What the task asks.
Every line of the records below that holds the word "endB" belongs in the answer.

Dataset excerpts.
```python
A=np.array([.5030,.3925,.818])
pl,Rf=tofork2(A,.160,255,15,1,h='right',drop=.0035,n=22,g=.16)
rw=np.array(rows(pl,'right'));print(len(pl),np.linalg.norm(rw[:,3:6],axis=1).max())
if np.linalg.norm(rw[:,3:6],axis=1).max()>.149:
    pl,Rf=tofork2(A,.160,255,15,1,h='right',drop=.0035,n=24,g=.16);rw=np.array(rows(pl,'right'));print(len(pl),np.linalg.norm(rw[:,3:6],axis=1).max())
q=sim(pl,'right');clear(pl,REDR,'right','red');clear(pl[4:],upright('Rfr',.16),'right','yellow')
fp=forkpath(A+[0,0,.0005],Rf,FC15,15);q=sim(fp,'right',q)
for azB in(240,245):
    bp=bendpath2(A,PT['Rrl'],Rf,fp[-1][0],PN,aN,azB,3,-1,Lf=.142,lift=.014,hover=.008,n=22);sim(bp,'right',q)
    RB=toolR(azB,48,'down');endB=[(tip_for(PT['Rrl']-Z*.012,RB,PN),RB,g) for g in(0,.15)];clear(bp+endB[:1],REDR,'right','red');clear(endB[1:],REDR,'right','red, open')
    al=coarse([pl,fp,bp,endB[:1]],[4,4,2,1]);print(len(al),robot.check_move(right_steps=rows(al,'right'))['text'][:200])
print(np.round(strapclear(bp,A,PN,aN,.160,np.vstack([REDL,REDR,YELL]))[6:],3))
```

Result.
    RB=toolR(azB,48,'down');endB=[(tip_for(PT['Rrl']-Z*.012,RB,PN),RB,g) for g in(0,.15)];clear(bp+endB[:1],REDR,'right','red');clear(endB[1:],REDR,'right','red, open')
    al=coarse([pl,fp,bp,endB[:1]],[4,4,2,1]);print(len(al),robot.check_move(right_steps=rows(al,'right'))['text'][:200])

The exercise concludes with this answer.